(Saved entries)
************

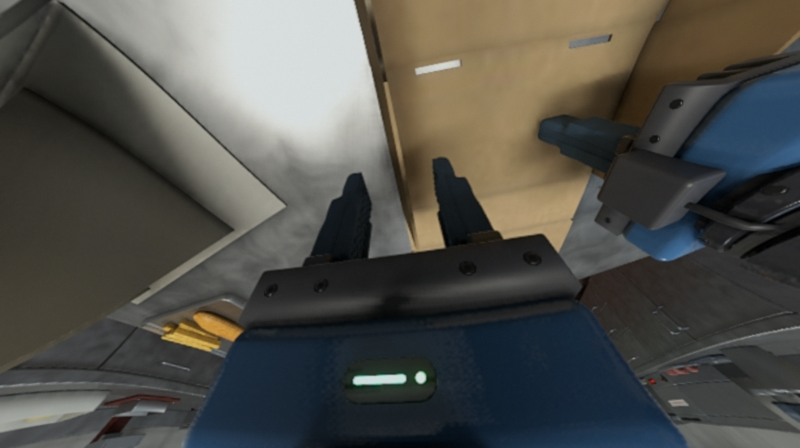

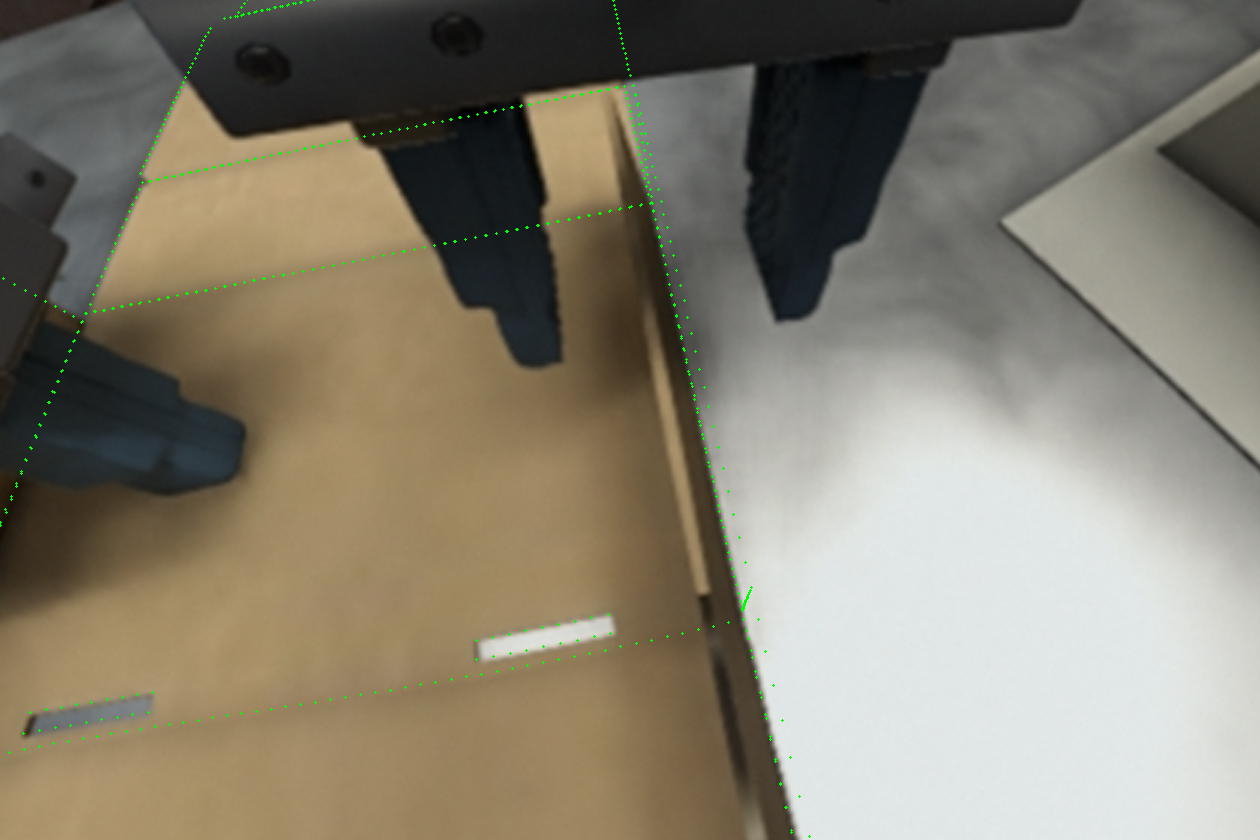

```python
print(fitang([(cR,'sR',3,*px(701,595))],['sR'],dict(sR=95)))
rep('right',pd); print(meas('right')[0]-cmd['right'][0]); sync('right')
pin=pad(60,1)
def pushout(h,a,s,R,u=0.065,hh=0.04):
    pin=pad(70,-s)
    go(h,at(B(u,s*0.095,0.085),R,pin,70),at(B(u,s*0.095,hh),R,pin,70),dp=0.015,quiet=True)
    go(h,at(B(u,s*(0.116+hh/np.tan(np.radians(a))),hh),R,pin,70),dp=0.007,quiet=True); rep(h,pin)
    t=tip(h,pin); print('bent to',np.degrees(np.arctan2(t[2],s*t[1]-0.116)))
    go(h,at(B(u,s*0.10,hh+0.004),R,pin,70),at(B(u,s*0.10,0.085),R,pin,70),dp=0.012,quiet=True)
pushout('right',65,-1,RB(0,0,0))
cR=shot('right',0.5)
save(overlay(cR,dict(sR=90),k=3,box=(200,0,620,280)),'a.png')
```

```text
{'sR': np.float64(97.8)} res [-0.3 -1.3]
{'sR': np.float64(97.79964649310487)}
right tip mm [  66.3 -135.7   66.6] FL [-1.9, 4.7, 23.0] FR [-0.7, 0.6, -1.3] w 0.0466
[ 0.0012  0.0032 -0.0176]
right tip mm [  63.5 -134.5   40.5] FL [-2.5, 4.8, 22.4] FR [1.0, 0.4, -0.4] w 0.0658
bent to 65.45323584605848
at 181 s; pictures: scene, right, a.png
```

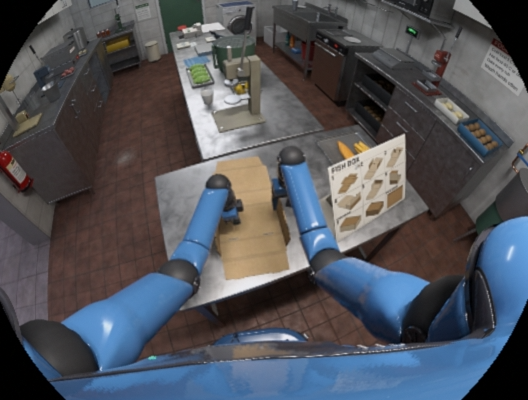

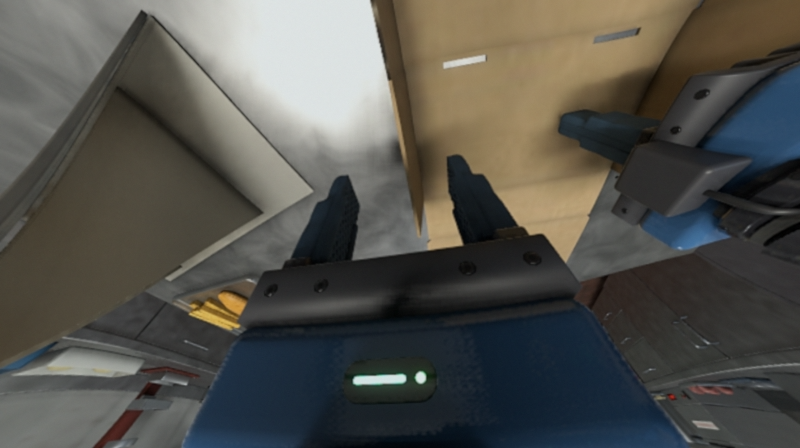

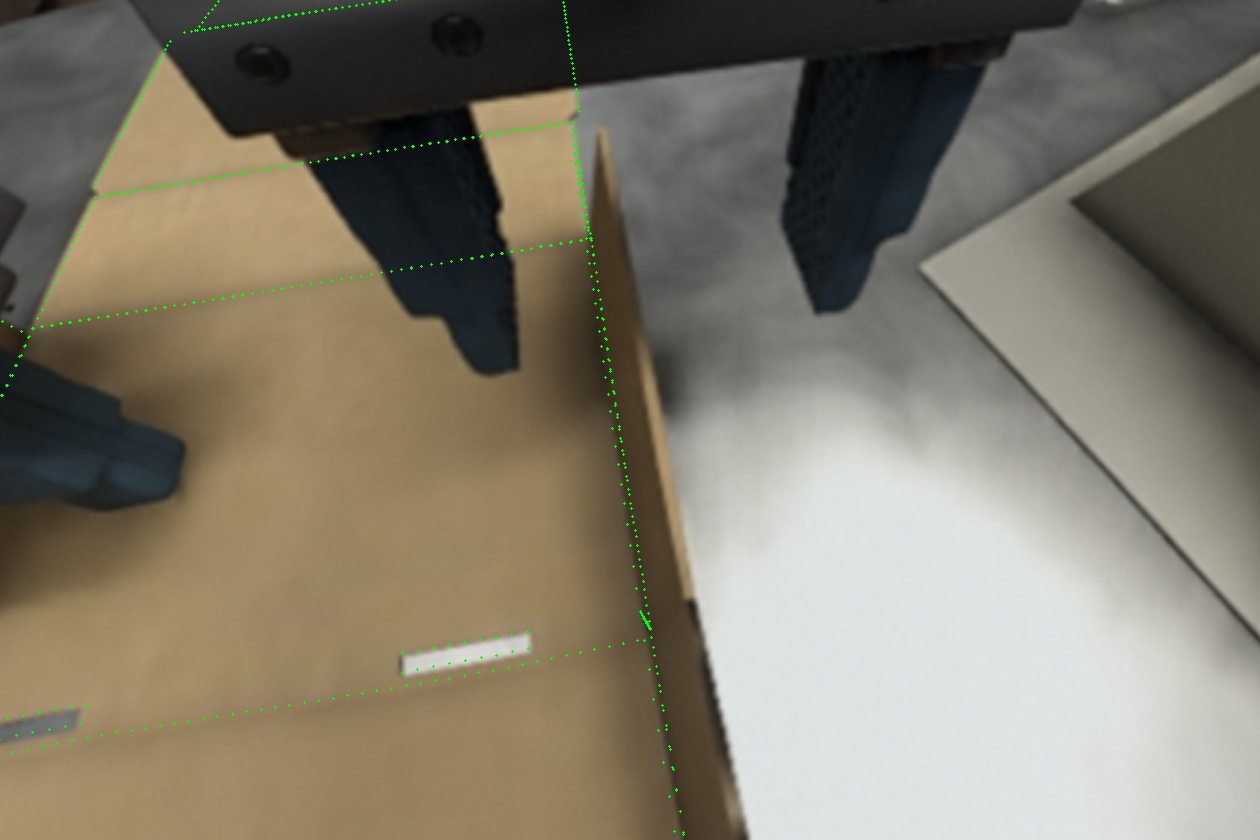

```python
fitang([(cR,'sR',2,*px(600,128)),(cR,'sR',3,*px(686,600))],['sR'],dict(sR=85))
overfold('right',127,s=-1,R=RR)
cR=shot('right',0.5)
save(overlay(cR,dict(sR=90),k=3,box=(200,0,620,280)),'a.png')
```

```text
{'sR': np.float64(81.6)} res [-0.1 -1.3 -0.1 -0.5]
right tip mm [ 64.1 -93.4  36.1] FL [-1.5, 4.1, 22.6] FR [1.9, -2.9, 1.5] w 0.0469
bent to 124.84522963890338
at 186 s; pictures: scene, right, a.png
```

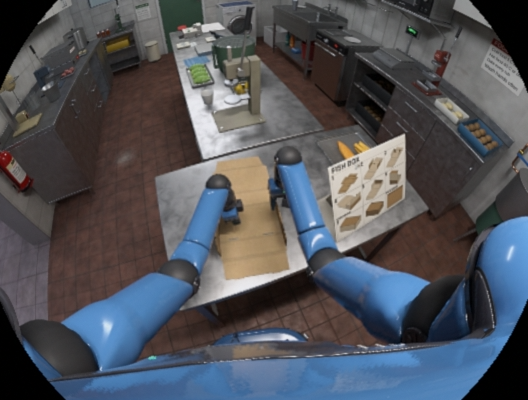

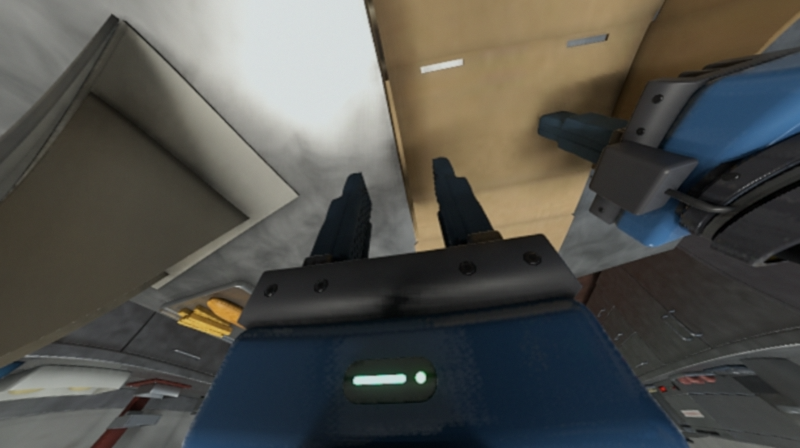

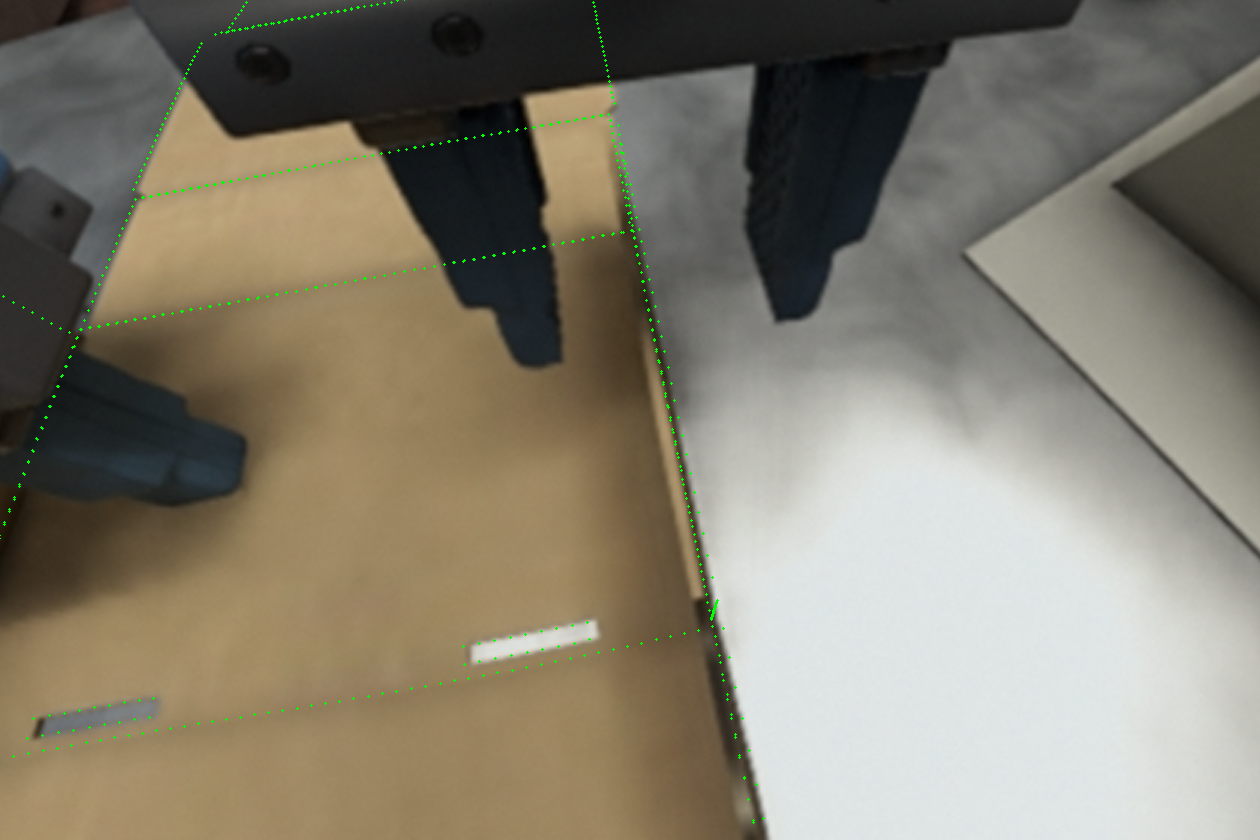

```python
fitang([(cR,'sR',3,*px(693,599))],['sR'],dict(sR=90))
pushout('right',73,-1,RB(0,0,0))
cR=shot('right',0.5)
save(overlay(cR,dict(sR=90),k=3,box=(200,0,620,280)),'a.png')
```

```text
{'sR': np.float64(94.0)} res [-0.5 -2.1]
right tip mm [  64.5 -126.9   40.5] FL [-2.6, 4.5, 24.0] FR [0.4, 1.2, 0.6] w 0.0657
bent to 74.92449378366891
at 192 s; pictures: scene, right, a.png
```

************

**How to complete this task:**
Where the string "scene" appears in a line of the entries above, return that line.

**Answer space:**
at 181 s; pictures: scene, right, a.png
at 186 s; pictures: scene, right, a.png
at 192 s; pictures: scene, right, a.png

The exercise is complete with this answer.